C’est que dans ce pays la conscience politique s’est construite sur la mémoire les luttes passées connues, respectées et poursuivies, depuis la Révolution jusqu’à la naissance du socialisme au XIXe siècle, et des conquêtes sociales du XXe siècle… L’oubli de cette longue chaîne de résistances, de désobéissances civiles, de capacité de dire non, d’initiatives de manifestations, de courage «  insurrectif  » constitue une grave amnésie, comme un trou de savoir, de culture, qui déstabilise les jeunes générations sans repères dans la culture de la lutte, de la dissidence et de la riposte à la violence d’un capitalisme sans cesse plus dur, plus corrosif du contrat social et de la solidarité commune au socle du vivre-ensemble. De façon rageante, l’histoire semble cyclique, et le retour à un climat digne des années sombres de l’entre-deux-guerres et de son racisme ambiant revient…

Que peut l’histoire  ? Que peuvent les historiens universitaires  ? Des initiatives ont émergé, renvoyant à un âge, au XIXe siècle, où les républicains étaient en faillite, il fallait tout recommencer de zéro, à partir de micro-expériences d’immeuble, de quartier, aujourd’hui dans nos départements d’histoire, dans nos salles ou amphithéâtres. Comme sortant d’une période d’étouffoir ou d’éteignoir, il faut tout rebâtir à partir de micro-expériences et se les dire, les partager. La loi Pécresse a voulu casser cette dynamique de la maternelle à l’université qui unissait au moins symboliquement les enseignants.
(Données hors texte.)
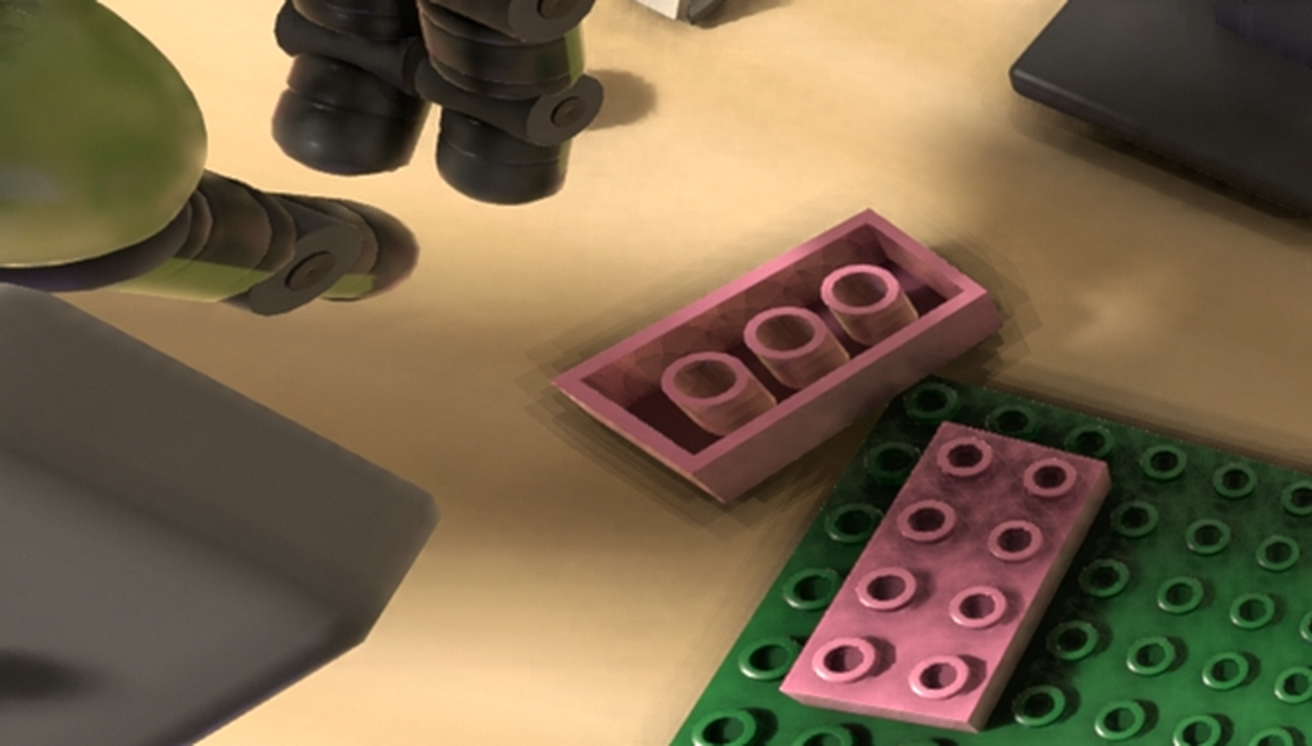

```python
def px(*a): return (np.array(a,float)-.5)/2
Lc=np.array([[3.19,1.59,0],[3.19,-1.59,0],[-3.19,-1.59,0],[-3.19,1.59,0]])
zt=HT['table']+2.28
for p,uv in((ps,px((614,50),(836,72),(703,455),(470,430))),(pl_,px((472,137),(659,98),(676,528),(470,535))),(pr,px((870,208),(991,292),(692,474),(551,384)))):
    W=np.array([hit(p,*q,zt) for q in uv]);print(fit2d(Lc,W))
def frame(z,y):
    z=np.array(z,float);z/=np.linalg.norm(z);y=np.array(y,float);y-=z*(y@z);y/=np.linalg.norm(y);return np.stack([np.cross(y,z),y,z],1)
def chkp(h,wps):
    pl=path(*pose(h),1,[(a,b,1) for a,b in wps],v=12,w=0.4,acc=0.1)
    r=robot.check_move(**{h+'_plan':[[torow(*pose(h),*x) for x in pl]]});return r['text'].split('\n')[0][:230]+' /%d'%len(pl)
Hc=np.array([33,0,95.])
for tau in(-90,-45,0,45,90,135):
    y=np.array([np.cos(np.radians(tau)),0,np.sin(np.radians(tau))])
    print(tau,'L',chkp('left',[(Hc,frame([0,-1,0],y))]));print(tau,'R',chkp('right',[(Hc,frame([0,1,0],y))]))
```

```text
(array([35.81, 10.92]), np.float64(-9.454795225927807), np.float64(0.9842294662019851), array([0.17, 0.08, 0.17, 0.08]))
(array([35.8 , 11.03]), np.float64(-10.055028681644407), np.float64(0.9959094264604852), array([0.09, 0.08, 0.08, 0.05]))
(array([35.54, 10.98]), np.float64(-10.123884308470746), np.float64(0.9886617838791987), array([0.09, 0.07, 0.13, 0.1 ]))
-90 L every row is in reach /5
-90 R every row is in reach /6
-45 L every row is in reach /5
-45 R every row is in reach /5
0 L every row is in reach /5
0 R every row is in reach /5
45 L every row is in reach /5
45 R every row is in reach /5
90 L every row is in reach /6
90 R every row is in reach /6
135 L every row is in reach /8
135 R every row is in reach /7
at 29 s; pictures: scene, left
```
Retournons cette logique, et nous, les universitaires, allons à la rencontre des collègues du secondaire dans les formations, aux Rendez-vous de l’histoire de Blois, en demandant à intervenir dans des formations de jeunes enseignants. Les moyens manquent drastiquement  ? Unissons-nous avec des forces vives de la société civile. À l’Institut d’histoire de la Révolution française, fondé en plein Front populaire pour préparer le 150e anniversaire de la Révolution des droits de l’homme, les crédits n’arrivent plus… qu’à cela ne tienne, nous avons fondé, avec le Comité pour la Marche du 23 mai 1998, rendant hommage à la mémoire des esclaves noirs des Antilles, une université populaire pour rendre compte, en une série de cours accessibles à tous, des chantiers d’histoire concernant l’esclavage, son abolition durant la Révolution et les luttes des esclaves pour retrouver leur liberté. Nous sommes dans l’adversité, le déni, l’ignorance et la vulgarité du rejet de l’autre.

La période est médiocre  ? Le défi n’en est que plus grand pour les historiens, porteurs d’une conscience douloureuse et vive à la fois des luttes passées, présentes et à venir. Il n’y a pas de petit combat, il suffit que l’histoire demeure un lieu de résistance à toute forme d’arbitraire et qu’elle trouve la narrativité juste pour raconter au plus grand nombre les combats passés reflétés dans les tensions actuelles.